Photo by Images_of_Money
I recently received the following question from a reader:
[When we spoke at a recent conference] I had been thinking of a $1/month price point [for my product aimed at teachers] to make it a “no-brainer,” and you strongly advised against it, suggesting $5-7 at a minimum. Are you concerned at all about the fact that teachers could continue using the existing work-around solution? I wonder if I provide enough value to rationalize $5-7. Maybe it would be better for me to find more ways to add value rather than lower my price point?
My Response
Trying to make money selling an app for $1/month is crazy unless your market is gigantic and you have the expertise or the funds to reach them (and even then, support will kill you).
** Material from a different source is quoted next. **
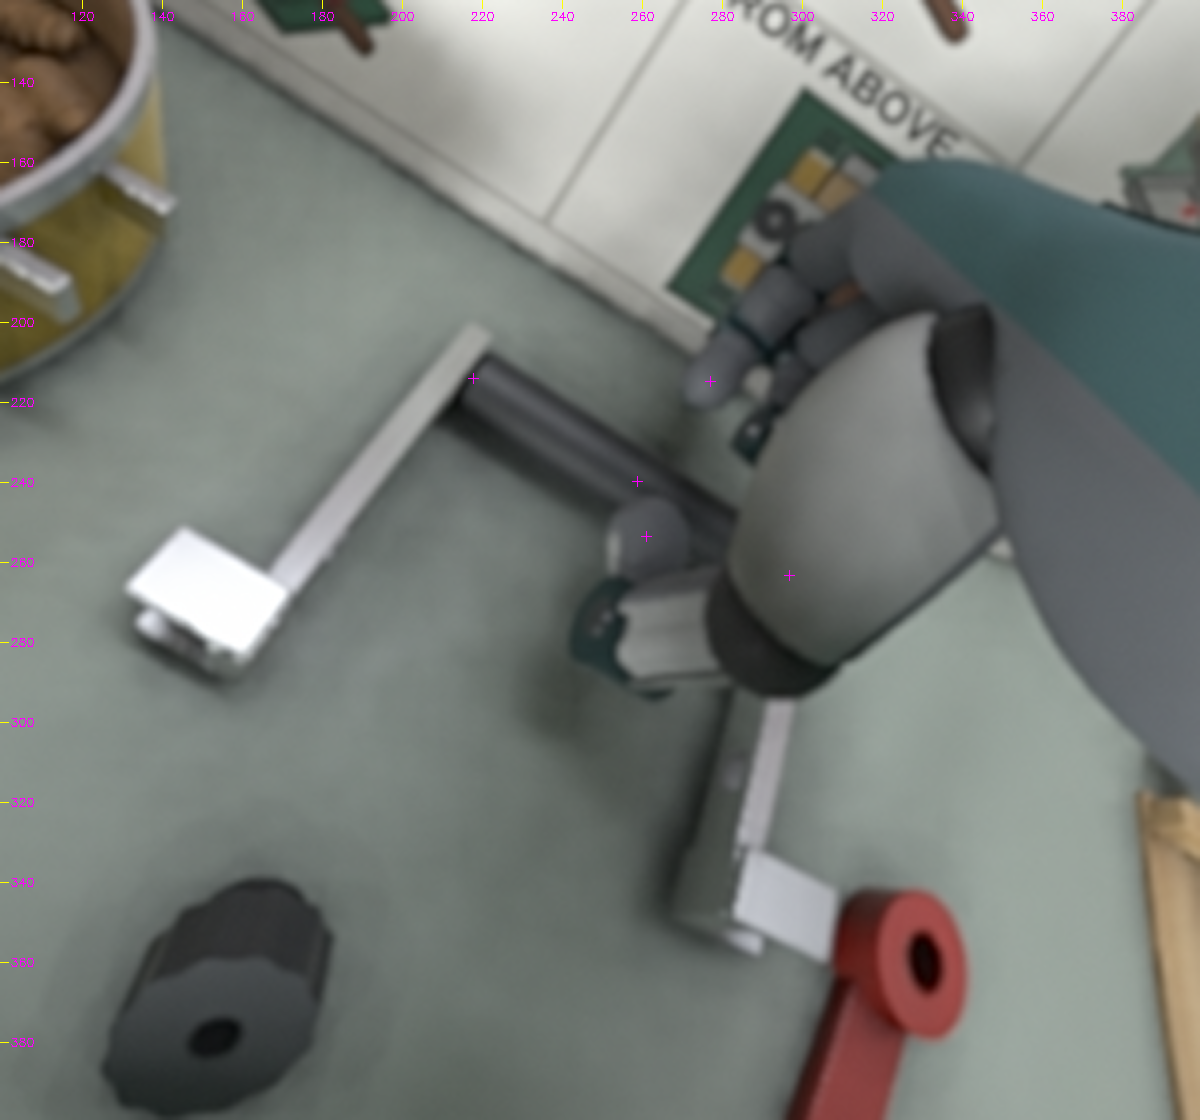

Let’s look at some numbers:
- If your goal is a meager $2k per month you need 2k customers.
- To begin, that’s a lot of non-technical customers to support for that little money. You’ll still be working a full-time job at that point so it’ll be nights and weekends. Not cool.
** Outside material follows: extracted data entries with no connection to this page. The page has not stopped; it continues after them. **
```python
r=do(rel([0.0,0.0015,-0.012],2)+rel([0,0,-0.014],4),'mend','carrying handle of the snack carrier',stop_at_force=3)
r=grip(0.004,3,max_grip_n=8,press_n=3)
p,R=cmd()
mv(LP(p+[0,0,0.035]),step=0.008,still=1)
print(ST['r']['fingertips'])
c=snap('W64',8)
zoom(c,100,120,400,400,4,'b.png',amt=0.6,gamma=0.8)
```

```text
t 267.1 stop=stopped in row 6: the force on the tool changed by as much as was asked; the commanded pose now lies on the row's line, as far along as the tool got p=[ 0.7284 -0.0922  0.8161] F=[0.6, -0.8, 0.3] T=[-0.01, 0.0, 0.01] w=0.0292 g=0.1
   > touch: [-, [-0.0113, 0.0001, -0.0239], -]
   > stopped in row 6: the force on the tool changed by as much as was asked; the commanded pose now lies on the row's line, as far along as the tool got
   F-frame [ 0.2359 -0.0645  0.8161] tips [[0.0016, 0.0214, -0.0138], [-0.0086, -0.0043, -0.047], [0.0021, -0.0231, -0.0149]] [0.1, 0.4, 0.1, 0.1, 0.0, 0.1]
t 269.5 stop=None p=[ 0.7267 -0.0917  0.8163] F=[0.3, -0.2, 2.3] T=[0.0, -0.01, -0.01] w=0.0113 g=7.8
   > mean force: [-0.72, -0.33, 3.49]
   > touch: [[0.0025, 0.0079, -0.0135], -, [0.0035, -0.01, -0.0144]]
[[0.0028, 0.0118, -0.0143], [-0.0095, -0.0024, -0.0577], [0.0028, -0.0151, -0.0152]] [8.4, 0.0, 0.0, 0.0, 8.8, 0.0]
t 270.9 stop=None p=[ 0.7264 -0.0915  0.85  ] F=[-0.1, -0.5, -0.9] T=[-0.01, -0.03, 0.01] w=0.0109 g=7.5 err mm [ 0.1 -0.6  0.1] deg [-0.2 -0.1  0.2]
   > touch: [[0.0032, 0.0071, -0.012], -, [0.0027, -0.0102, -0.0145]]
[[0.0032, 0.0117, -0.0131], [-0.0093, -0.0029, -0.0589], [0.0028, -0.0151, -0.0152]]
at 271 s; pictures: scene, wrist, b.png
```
- To get 2k customers with a 1% conversion rate you’ll need 200k unique visitors (total, not monthly). If you crank hard on promotion and word of mouth you’ll ramp up to thousands of uniques per month. Unless this is a massive market where you can rank high in a major search engine, it’s going to take you years to drive 200k uniques since you don’t have the budget to run ads.
- Speaking of ads…at $1/mo (or $7/mo), you won’t have the budget to run ads. The cost to acquire each customer (CAC) will be too high compared to the lifetime value (LTV) you will receive from each one. So you will be forced into “free” sources of sign-ups like SEO, word of mouth and vitality. This is not the end of the world, but if you don’t know how to optimize those super competitive channels, it’s not going to be easy.
- In general, and counterintuitively, lower priced products tend to have higher churn, higher support burdens, and more price-sensitive customers.
- Since running into this issue myself with several B2C plays I have personally moved each successive product upmarket, and moved to selling to businesses. Even at $10/mo, it’s hard to grow a SaaS past tens of thousands per month in MRR without a lot of incoming traffic. If that’s your end goal, awesome! If you’re early in your journey
- But honestly, I would try for what I call “Aspirational Pricing,” which is when people ask you to lower your price, you ask “What would I need to build to make it worth the price I’m charging today?” And then build those features (as long as they are within your product vision).
- Charging $50 or $100/month (or more) is such a better way to go, in my experience with my own companies and those I advise.
- Also, in this case, if you are stuck charging $5 or $7/month I would charge annually so you’re at least getting the cash up-front to allow you to grow re-invest into the product and grow the business faster.